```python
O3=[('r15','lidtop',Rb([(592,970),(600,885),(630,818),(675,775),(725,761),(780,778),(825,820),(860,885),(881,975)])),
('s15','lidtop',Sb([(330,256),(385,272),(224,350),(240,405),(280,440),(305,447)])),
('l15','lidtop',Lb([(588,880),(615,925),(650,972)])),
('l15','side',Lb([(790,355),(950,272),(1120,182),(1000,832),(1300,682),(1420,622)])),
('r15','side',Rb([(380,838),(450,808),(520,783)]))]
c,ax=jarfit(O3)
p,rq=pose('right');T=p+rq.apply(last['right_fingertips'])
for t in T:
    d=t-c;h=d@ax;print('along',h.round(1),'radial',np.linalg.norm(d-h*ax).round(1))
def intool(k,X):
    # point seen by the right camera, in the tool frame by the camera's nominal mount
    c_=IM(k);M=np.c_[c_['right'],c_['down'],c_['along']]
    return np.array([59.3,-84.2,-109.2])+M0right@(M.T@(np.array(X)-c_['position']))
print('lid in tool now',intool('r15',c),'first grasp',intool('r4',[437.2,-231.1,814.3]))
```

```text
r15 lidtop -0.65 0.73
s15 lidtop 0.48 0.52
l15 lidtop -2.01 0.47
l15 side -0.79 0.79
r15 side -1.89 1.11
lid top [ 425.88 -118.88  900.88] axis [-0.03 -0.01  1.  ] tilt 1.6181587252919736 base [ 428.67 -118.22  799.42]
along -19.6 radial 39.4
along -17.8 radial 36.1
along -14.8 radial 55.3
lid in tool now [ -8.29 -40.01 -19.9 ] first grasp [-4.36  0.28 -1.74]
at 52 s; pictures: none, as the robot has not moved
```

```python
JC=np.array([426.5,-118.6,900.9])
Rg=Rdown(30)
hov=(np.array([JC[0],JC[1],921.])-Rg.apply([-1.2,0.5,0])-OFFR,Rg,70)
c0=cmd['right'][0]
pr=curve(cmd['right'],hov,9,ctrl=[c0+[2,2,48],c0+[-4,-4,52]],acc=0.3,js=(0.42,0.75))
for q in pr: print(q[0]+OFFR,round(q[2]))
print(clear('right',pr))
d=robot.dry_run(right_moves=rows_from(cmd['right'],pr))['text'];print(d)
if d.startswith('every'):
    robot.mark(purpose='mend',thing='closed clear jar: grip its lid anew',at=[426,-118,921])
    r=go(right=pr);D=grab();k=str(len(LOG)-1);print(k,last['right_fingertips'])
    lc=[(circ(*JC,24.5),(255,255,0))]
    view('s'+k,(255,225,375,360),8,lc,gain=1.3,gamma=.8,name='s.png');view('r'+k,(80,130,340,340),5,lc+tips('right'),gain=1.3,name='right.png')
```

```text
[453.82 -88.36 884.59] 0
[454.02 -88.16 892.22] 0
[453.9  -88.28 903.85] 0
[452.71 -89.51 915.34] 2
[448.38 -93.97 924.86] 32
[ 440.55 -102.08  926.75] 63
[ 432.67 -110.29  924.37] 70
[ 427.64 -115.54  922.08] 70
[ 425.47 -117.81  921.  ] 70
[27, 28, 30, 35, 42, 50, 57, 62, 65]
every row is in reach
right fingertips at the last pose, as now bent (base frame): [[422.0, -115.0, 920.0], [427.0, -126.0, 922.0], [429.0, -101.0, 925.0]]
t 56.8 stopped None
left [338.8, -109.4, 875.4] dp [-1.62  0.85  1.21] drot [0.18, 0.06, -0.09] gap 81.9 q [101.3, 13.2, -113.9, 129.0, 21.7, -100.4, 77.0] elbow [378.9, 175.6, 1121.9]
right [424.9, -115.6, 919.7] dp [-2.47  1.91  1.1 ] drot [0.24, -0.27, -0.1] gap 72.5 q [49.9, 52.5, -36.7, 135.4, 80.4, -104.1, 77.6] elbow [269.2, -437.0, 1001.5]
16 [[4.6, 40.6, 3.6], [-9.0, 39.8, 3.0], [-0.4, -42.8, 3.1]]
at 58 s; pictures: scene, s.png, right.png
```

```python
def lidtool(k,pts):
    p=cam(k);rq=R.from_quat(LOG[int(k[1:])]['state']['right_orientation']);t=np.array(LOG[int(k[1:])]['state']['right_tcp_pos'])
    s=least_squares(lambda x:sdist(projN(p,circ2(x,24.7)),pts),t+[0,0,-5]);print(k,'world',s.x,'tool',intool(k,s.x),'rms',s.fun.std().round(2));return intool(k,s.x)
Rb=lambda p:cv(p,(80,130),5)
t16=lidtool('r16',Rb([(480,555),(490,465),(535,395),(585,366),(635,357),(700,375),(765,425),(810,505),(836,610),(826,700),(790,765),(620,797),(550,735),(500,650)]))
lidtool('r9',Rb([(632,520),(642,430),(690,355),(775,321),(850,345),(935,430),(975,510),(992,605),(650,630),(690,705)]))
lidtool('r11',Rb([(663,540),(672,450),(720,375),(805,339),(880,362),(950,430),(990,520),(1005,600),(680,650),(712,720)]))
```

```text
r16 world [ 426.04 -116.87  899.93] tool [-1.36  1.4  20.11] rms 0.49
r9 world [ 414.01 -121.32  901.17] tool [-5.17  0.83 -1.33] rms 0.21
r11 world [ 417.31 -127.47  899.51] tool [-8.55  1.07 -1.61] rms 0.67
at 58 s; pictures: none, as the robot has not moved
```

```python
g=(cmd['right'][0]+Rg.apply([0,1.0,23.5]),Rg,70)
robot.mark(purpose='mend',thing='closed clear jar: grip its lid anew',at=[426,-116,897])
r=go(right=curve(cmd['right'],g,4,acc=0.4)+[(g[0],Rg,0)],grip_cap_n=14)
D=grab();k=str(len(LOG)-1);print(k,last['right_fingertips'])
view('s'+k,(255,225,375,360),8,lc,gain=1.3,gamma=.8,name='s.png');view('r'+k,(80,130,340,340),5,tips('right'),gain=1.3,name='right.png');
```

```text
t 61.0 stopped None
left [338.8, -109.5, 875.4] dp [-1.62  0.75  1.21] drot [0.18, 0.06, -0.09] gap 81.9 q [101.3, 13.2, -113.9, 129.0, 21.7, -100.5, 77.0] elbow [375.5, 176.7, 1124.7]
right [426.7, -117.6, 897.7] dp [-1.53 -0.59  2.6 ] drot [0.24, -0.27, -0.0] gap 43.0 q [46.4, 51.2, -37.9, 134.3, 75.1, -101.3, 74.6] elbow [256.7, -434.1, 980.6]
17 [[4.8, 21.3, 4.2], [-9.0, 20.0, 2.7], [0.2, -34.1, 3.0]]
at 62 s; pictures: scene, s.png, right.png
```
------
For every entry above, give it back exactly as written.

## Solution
```python
O3=[('r15','lidtop',Rb([(592,970),(600,885),(630,818),(675,775),(725,761),(780,778),(825,820),(860,885),(881,975)])),
('s15','lidtop',Sb([(330,256),(385,272),(224,350),(240,405),(280,440),(305,447)])),
('l15','lidtop',Lb([(588,880),(615,925),(650,972)])),
('l15','side',Lb([(790,355),(950,272),(1120,182),(1000,832),(1300,682),(1420,622)])),
('r15','side',Rb([(380,838),(450,808),(520,783)]))]
c,ax=jarfit(O3)
p,rq=pose('right');T=p+rq.apply(last['right_fingertips'])
for t in T:
    d=t-c;h=d@ax;print('along',h.round(1),'radial',np.linalg.norm(d-h*ax).round(1))
def intool(k,X):
    # point seen by the right camera, in the tool frame by the camera's nominal mount
    c_=IM(k);M=np.c_[c_['right'],c_['down'],c_['along']]
    return np.array([59.3,-84.2,-109.2])+M0right@(M.T@(np.array(X)-c_['position']))
print('lid in tool now',intool('r15',c),'first grasp',intool('r4',[437.2,-231.1,814.3]))
```

```text
r15 lidtop -0.65 0.73
s15 lidtop 0.48 0.52
l15 lidtop -2.01 0.47
l15 side -0.79 0.79
r15 side -1.89 1.11
lid top [ 425.88 -118.88  900.88] axis [-0.03 -0.01  1.  ] tilt 1.6181587252919736 base [ 428.67 -118.22  799.42]
along -19.6 radial 39.4
along -17.8 radial 36.1
along -14.8 radial 55.3
lid in tool now [ -8.29 -40.01 -19.9 ] first grasp [-4.36  0.28 -1.74]
at 52 s; pictures: none, as the robot has not moved
```

```python
JC=np.array([426.5,-118.6,900.9])
Rg=Rdown(30)
hov=(np.array([JC[0],JC[1],921.])-Rg.apply([-1.2,0.5,0])-OFFR,Rg,70)
c0=cmd['right'][0]
pr=curve(cmd['right'],hov,9,ctrl=[c0+[2,2,48],c0+[-4,-4,52]],acc=0.3,js=(0.42,0.75))
for q in pr: print(q[0]+OFFR,round(q[2]))
print(clear('right',pr))
d=robot.dry_run(right_moves=rows_from(cmd['right'],pr))['text'];print(d)
if d.startswith('every'):
    robot.mark(purpose='mend',thing='closed clear jar: grip its lid anew',at=[426,-118,921])
    r=go(right=pr);D=grab();k=str(len(LOG)-1);print(k,last['right_fingertips'])
    lc=[(circ(*JC,24.5),(255,255,0))]
    view('s'+k,(255,225,375,360),8,lc,gain=1.3,gamma=.8,name='s.png');view('r'+k,(80,130,340,340),5,lc+tips('right'),gain=1.3,name='right.png')
```

```text
[453.82 -88.36 884.59] 0
[454.02 -88.16 892.22] 0
[453.9  -88.28 903.85] 0
[452.71 -89.51 915.34] 2
[448.38 -93.97 924.86] 32
[ 440.55 -102.08  926.75] 63
[ 432.67 -110.29  924.37] 70
[ 427.64 -115.54  922.08] 70
[ 425.47 -117.81  921.  ] 70
[27, 28, 30, 35, 42, 50, 57, 62, 65]
every row is in reach
right fingertips at the last pose, as now bent (base frame): [[422.0, -115.0, 920.0], [427.0, -126.0, 922.0], [429.0, -101.0, 925.0]]
t 56.8 stopped None
left [338.8, -109.4, 875.4] dp [-1.62  0.85  1.21] drot [0.18, 0.06, -0.09] gap 81.9 q [101.3, 13.2, -113.9, 129.0, 21.7, -100.4, 77.0] elbow [378.9, 175.6, 1121.9]
right [424.9, -115.6, 919.7] dp [-2.47  1.91  1.1 ] drot [0.24, -0.27, -0.1] gap 72.5 q [49.9, 52.5, -36.7, 135.4, 80.4, -104.1, 77.6] elbow [269.2, -437.0, 1001.5]
16 [[4.6, 40.6, 3.6], [-9.0, 39.8, 3.0], [-0.4, -42.8, 3.1]]
at 58 s; pictures: scene, s.png, right.png
```

```python
def lidtool(k,pts):
    p=cam(k);rq=R.from_quat(LOG[int(k[1:])]['state']['right_orientation']);t=np.array(LOG[int(k[1:])]['state']['right_tcp_pos'])
    s=least_squares(lambda x:sdist(projN(p,circ2(x,24.7)),pts),t+[0,0,-5]);print(k,'world',s.x,'tool',intool(k,s.x),'rms',s.fun.std().round(2));return intool(k,s.x)
Rb=lambda p:cv(p,(80,130),5)
t16=lidtool('r16',Rb([(480,555),(490,465),(535,395),(585,366),(635,357),(700,375),(765,425),(810,505),(836,610),(826,700),(790,765),(620,797),(550,735),(500,650)]))
lidtool('r9',Rb([(632,520),(642,430),(690,355),(775,321),(850,345),(935,430),(975,510),(992,605),(650,630),(690,705)]))
lidtool('r11',Rb([(663,540),(672,450),(720,375),(805,339),(880,362),(950,430),(990,520),(1005,600),(680,650),(712,720)]))
```

```text
r16 world [ 426.04 -116.87  899.93] tool [-1.36  1.4  20.11] rms 0.49
r9 world [ 414.01 -121.32  901.17] tool [-5.17  0.83 -1.33] rms 0.21
r11 world [ 417.31 -127.47  899.51] tool [-8.55  1.07 -1.61] rms 0.67
at 58 s; pictures: none, as the robot has not moved
```

```python
g=(cmd['right'][0]+Rg.apply([0,1.0,23.5]),Rg,70)
robot.mark(purpose='mend',thing='closed clear jar: grip its lid anew',at=[426,-116,897])
r=go(right=curve(cmd['right'],g,4,acc=0.4)+[(g[0],Rg,0)],grip_cap_n=14)
D=grab();k=str(len(LOG)-1);print(k,last['right_fingertips'])
view('s'+k,(255,225,375,360),8,lc,gain=1.3,gamma=.8,name='s.png');view('r'+k,(80,130,340,340),5,tips('right'),gain=1.3,name='right.png');
```

```text
t 61.0 stopped None
left [338.8, -109.5, 875.4] dp [-1.62  0.75  1.21] drot [0.18, 0.06, -0.09] gap 81.9 q [101.3, 13.2, -113.9, 129.0, 21.7, -100.5, 77.0] elbow [375.5, 176.7, 1124.7]
right [426.7, -117.6, 897.7] dp [-1.53 -0.59  2.6 ] drot [0.24, -0.27, -0.0] gap 43.0 q [46.4, 51.2, -37.9, 134.3, 75.1, -101.3, 74.6] elbow [256.7, -434.1, 980.6]
17 [[4.8, 21.3, 4.2], [-9.0, 20.0, 2.7], [0.2, -34.1, 3.0]]
at 62 s; pictures: scene, s.png, right.png
```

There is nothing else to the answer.